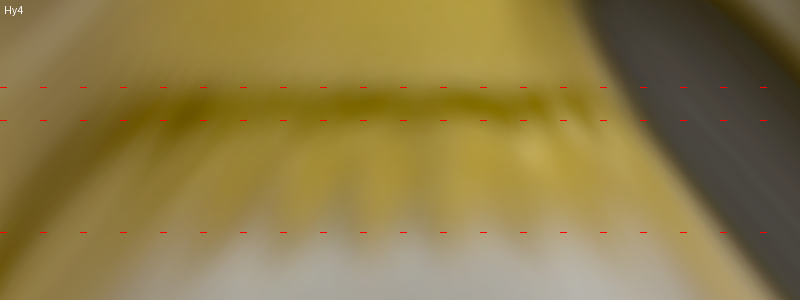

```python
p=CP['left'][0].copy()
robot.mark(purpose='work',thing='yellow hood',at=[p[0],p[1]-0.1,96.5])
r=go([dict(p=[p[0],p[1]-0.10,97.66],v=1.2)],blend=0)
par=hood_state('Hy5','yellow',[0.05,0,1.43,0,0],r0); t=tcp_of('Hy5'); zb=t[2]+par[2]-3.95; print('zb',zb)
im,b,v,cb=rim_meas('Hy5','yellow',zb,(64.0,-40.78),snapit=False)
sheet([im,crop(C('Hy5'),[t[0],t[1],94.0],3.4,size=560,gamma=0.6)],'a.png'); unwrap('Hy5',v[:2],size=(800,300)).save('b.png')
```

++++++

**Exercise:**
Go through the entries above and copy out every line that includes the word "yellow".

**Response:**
robot.mark(purpose='work',thing='yellow hood',at=[p[0],p[1]-0.1,96.5])
par=hood_state('Hy5','yellow',[0.05,0,1.43,0,0],r0); t=tcp_of('Hy5'); zb=t[2]+par[2]-3.95; print('zb',zb)
im,b,v,cb=rim_meas('Hy5','yellow',zb,(64.0,-40.78),snapit=False)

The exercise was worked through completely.